As I try to narrate everything possible for the benefit of my 10 month old son, Arlo, I constantly find myself saying things that I wouldn’t normally say in the course of an ordinary day. I say things like, “Daddy is fully extending his pale, white arm, to scratch the ear of the old, grey cat that we call Nona.” I realize that it must sound incredibly stupid to those around me, but, as I’m convinced that it’s making him smarter, I keep doing it. Well, this weekend, while making our way back from Chicago, I found myself holding my son in one arm, while standing at the urinal of a western Michigan Panera. And, after scanning the room quickly for folks who may not appreciate incredibly detailed urination commentary, I went into play-by-play mode. “Daddy is taking out his penis with his right hand,” I said slowly, clearly articulating every syllable, as he looked on silently. And, it was at that moment, that I heard a tiny, muffled cough from behind me, emanating from one of the stalls. I should have immediately addressed the fellow, saying something like, “You can’t hear him, but I’m holding a baby right now, and I think that it’s important for him to understand the steps involved in male urination,” but instead I just continued on with the act in silence, allowing the man on the other side of the thin, metal door to imagine the worst, as he struggled to shit out his sausage asiago bagel. And I’m truly sorry about that.
Connect










15 Comments
Someone should tell this man that he can come out of his stall.
Oh that is funny! The narration is so much better than what I did when mine was little, which was try and come up with meaningful dialogue that was really monologue. I wish I could find that guy’s blog.
What would have followed, had you not be interrupted? “Now the yellow pee pee is flowing from the tip of daddy’s penis with considerable force”?
the only time you should ever utter the words ‘taking out my penis’ and ‘daddy’ in the same sentence is when you are getting intimate with your much younger girlfriend who has issues with her father.

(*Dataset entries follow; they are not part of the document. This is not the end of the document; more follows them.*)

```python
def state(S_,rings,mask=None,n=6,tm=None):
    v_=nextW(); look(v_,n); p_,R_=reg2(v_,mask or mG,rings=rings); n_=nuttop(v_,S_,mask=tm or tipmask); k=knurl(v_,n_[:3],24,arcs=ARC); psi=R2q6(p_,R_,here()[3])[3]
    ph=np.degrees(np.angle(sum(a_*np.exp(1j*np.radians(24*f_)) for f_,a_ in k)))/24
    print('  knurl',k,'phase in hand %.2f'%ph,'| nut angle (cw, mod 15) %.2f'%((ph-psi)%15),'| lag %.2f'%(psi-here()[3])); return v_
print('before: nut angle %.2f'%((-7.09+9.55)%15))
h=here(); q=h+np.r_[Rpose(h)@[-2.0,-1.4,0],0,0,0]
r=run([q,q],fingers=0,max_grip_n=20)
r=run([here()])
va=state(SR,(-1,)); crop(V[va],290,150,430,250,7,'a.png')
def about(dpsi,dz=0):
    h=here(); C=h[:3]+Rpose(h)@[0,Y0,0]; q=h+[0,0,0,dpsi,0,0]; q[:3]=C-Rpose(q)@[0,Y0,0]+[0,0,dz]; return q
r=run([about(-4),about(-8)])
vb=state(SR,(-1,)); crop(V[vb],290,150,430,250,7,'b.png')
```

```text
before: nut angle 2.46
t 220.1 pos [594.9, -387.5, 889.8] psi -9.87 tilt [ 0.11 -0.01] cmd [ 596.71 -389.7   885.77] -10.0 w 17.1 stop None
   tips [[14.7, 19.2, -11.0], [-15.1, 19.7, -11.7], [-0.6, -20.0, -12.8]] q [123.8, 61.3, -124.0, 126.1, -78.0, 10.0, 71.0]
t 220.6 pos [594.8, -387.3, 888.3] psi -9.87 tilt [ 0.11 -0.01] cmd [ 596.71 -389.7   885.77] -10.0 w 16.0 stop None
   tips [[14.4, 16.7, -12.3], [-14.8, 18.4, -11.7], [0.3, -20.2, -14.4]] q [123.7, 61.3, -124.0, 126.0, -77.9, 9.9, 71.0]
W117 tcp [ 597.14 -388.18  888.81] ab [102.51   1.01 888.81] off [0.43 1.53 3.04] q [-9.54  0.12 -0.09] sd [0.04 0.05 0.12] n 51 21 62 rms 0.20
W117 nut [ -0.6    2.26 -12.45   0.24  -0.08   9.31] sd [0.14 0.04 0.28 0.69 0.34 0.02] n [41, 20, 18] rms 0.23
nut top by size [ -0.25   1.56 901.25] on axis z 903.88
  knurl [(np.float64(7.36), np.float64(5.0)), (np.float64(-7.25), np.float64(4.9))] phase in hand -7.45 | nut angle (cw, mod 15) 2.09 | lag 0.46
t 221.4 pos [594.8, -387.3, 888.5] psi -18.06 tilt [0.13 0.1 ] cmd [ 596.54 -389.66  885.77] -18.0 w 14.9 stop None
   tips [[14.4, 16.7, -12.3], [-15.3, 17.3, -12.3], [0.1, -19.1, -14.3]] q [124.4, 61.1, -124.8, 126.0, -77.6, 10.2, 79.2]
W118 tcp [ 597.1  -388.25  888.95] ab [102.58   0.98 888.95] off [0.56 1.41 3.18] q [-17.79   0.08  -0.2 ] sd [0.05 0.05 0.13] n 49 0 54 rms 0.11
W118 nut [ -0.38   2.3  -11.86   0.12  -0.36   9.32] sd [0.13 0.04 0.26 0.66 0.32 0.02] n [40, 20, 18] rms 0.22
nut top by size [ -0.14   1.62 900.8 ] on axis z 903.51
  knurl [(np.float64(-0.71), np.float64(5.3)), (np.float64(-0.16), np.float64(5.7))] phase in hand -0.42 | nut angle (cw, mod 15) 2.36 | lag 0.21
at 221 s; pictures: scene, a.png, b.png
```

the last place you want to say ‘daddy is taking out his penis’ is in a truck stop restroom. i am 100% positive larry craig said those same words right before his arrest in 2007.
consider yourself lucky.
“And, this, my beautiful young son, is the stuff that Karen Maurer’s dreams are made of.”
Reference-
http://markmaynard.com/2012/01/in-defense-of-my-majestic-penis/
Better that you were at the urinal, than in the stall, going on and on about how you feel poo poo moving through your bowels.
I’m tempted to see what comes up if I Google “Daddy is taking out his penis” but I’m afraid of what I might find.
You shouldn’t be allowed around children. You have a mental disorder. I don’t trust you. I’m check “Sex Offenders” in Michigan.
Me thinks comments like this one from Rose are inevitable when you reference Karen Maurer’s unhealthy fascination with blogger cock.
Yes, only a monster would say the word penis to a baby boy.
Explaining to your child how people urinate = Child molestation
Your cover has been blown, Rose.
http://www.reactiongifs.com/wp-content/uploads/2012/04/awesome.gif
I’m check too.
http://www.nytimes.com/2012/10/07/nyregion/for-poor-schoolchildren-a-poverty-of-words.html?_r=2&
Thank you for posting this explanation. I’d been puzzled by this encounter of ours for some time. Finally, this morning, I awoke and decided to see if the internet could provide an answer. As for my feelings at the time, I was both terrified AND aroused. It was weird. I thought my life was about to end, but I also had an erection. It was the damndest thing.